Seems like a reoccurring question I hear from new FJ Cruiser guys is “What lift should I get”? Not that I’m an expert on all the lifts available but I thought it was time to address this question in a bit more public forum.
The question is not necessarily wrong, but it is incomplete. The question should be “What lift should I get for my style of off-road adventures… I enjoy wheeling my rig… in the sand, on 4×4 trails, crawling up gnarly boulders, racing down desert roads, or just looking good on the street”. The best lift for one style of wheeling is not necessarily the best for another style. And as the saying goes one man’s garbage is another man’s gold, it all depends on what you’re planning to do with your rig, what your after and your budget. Don’t worry if others tell you how they think you should enjoy you’re rig… Consider what will make you happy.
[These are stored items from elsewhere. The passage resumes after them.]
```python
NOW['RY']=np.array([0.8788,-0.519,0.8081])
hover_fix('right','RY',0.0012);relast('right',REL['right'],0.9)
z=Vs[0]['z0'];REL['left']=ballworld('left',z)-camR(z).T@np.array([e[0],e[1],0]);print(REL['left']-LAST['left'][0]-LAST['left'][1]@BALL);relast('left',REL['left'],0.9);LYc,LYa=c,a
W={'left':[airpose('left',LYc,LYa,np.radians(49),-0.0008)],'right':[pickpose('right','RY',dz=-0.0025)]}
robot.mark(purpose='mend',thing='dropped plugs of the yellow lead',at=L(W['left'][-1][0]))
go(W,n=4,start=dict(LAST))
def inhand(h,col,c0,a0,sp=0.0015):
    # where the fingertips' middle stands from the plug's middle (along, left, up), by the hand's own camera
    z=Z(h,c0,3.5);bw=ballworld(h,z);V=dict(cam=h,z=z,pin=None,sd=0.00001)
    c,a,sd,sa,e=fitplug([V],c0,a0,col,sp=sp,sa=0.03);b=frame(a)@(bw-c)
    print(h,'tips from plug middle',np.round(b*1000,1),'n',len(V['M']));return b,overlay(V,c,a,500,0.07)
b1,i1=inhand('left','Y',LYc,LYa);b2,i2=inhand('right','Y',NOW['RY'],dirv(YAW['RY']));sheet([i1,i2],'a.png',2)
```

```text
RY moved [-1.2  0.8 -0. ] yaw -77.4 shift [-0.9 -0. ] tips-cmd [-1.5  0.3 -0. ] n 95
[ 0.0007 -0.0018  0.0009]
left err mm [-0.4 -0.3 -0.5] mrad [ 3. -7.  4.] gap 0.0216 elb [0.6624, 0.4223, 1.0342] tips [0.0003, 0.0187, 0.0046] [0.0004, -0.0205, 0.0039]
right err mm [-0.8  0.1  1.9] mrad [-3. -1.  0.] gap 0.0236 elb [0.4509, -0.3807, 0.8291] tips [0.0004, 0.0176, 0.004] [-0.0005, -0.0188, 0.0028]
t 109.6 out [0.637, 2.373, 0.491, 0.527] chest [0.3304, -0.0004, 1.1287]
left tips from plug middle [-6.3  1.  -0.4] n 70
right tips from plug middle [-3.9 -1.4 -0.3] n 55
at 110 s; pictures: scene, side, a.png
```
First of all, lifting your truck does not increase ground clearance. A lift provides more room for larger (taller) tires. Larger tires provide the increased ground clearance.
Second lift kits for the Toyota FJ Cruiser mainly address the front-end. This is because the factory stance has the rig on a significant rack with the rear higher than the front. However when lifting the front end, you should consider upgrading the rear suspension components (springs and shocks) to a quality that matches your front-end choice.
Third, springs provide lift and shocks provide dampening. If you upgrade the shock you will feel a difference in ride but without changing the geometry of the coil (spacers or longer coils), the height remains the same.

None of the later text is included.